Note: [1] payment frequency abbreviations: M - monthly, Qtly - quarterly, SA - semi-annually, @Mty - at maturity date; [2] proceeds and volumes for the USD-denominated bonds are calculated based on the previous day's exchange rate 42.39/USD, 49.53/EUR; [3] yields on coupon-bearing bonds are effective yields to maturity. Sources: Ministry of Finance of Ukraine, Bloomberg, ICU.
At the same time, longer bonds received considerable oversubscription and saw yields decrease. The 1.5-year paper received almost UAH11bn in demand, i.e., 3.6x oversubscription, and the new three-year note – 6.5x.
Yields on bids for the purchase of 18-month bills ranged from 16.94% to 17.1%, and the offered volume was exhausted at 17.05%. The MoF set the cut-off rate at this level and the weighted average rate was 17.04%.

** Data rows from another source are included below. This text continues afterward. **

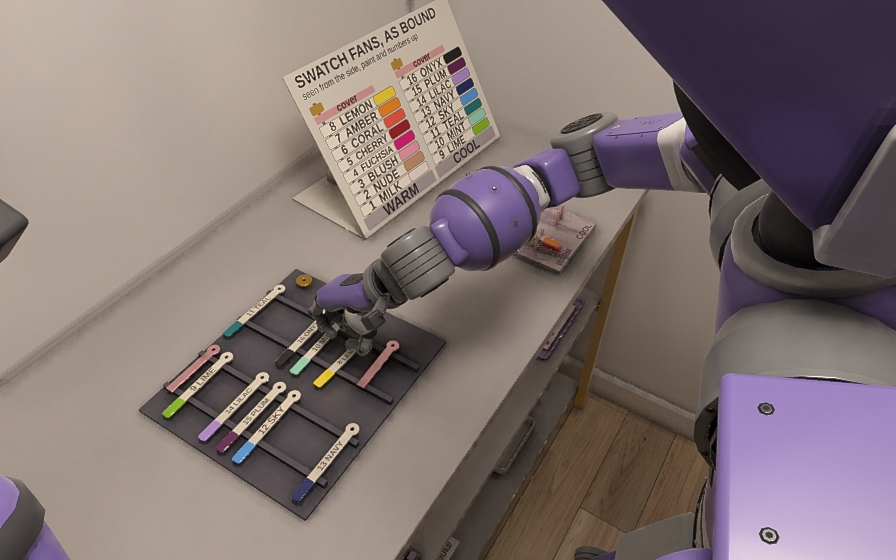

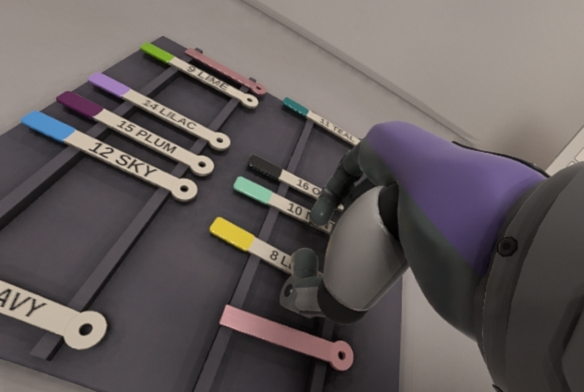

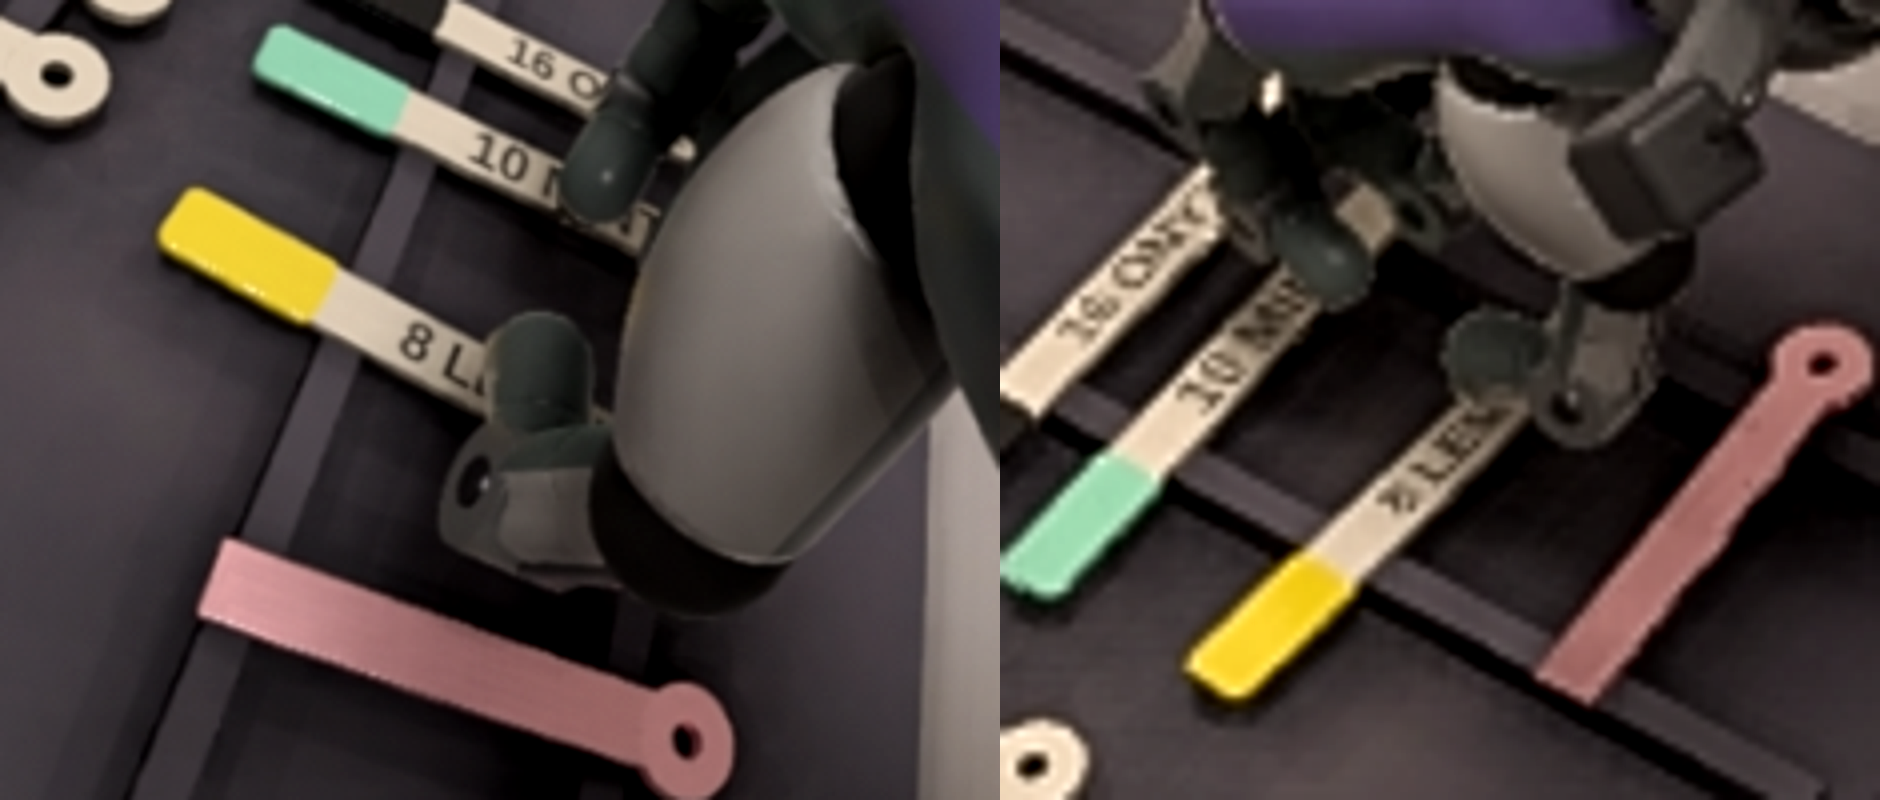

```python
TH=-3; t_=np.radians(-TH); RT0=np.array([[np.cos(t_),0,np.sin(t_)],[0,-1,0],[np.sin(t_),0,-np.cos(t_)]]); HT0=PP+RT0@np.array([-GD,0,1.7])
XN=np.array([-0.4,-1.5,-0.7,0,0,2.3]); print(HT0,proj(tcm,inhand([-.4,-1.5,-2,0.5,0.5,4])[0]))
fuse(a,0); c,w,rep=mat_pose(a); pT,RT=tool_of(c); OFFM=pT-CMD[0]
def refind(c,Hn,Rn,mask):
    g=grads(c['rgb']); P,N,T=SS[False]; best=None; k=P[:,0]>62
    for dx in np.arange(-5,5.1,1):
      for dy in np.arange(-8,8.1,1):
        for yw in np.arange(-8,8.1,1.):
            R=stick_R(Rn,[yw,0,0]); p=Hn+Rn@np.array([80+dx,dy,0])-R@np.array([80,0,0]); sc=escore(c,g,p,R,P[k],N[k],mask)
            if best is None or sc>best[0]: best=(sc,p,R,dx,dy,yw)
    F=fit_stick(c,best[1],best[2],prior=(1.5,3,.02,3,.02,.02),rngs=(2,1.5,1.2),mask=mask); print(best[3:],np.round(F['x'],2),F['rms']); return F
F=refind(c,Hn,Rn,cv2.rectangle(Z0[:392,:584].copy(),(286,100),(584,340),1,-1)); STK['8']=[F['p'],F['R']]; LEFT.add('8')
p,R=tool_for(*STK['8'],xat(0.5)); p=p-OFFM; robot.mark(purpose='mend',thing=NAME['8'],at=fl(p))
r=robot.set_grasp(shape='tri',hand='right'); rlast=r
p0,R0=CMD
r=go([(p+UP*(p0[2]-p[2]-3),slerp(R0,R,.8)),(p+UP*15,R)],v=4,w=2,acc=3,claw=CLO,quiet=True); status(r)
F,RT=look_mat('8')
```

Bids for the new three-year note were all at rates lower than for bonds maturing in November 2028, which were sold until last week. The maximum bid rate was 17.7% (10bp lower), and the minimum was 17.44%, which was 16bp lower than it has been for such securities for almost a year.
Since the offer volume was only UAH2bn, the Ministry rejected most of demand. The cut-off rate was set at 17.49%, or 21bp lower than last week, and the MoF set the weighted average rate at 17.48%, which was 32bp lower than the coupon rate for government bonds maturing in November 2028.
The MoF encouraged bidders to increase competition, especially for new securities, as expectations that the NBU will indeed lower the discount rate at the end of January are growing. At the same time, auction participants were very restrained in their attitude towards competition and allowed the Ministry of Finance to reduce the coupon rate by only 32bp.